Review of Pandorum

Pandorum (2009)
8/10
An excellent SF horror flick.
29 January 2010
Warning: Spoilers
From beginning to end, this movie grabs you by the throat and won't let go. Every time a question is answered, more come up, as the crew gradually regain memories, and the few survivors exchange what little they know.

The closest parallel I can think of is not a movie, but the classic Robert A. Heinlein story "Orphans of the Sky", written in 1941. In Heinlein's book, a group of people is sent to the stars in a "generation ship", one designed to let folk live and multiply for the several generations the journey is expected to last. Unfortunately, something goes wrong, and the current passengers have lost most of the technological knowledge needed to run the ship, which is so sophisticated that it still continues to run itself. And some of the current passengers have become mutants, deadly to "real" humans.

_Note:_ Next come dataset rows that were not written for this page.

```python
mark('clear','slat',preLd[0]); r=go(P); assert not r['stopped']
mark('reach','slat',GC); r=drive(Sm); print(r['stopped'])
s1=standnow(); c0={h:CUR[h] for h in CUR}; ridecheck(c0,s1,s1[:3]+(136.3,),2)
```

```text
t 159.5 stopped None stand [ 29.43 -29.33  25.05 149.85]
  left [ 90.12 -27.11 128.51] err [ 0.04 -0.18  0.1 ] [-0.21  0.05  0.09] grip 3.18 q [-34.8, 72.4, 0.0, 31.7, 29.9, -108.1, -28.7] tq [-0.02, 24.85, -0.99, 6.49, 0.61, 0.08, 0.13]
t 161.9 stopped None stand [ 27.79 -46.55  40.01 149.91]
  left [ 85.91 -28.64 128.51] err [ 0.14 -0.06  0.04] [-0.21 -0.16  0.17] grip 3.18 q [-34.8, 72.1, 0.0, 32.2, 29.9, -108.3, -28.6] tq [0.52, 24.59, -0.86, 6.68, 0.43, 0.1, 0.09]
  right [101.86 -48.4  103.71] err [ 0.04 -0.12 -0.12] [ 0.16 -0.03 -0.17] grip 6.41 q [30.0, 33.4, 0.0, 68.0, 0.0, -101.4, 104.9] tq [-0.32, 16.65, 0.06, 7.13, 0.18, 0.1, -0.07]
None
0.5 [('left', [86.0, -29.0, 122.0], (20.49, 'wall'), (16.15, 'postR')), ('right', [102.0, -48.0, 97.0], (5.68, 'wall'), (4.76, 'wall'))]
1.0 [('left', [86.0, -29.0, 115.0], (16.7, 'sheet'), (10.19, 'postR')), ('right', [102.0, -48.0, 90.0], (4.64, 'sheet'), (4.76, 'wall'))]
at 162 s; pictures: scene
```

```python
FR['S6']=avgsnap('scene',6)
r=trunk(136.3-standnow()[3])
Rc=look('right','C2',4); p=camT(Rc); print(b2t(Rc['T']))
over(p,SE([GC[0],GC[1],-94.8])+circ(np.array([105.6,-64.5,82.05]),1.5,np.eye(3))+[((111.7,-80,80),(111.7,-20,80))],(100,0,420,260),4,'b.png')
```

This vessel is a bit different, having 60,000 folk in "hypersleep", and a rotating crew of 3 to run things. But something goes wrong, and a ravenous enemy roams the corridors of today's ship, possibly mutated passengers, and the few humans who are alive have memories badly impaired by too-long a sleep. There are, of course, the obligatory buxom damsel in distress, the insane crew members, and many elements of a traditional locked-in sci-fi horror movie. However, in this movie, it is very well executed, and, as said, grips the moviegoer from beginning to end.

This is a movie I will definitely watch again, if only for Antje Traue's performance as the buxom, ass-kicking damsel in distress. Wow.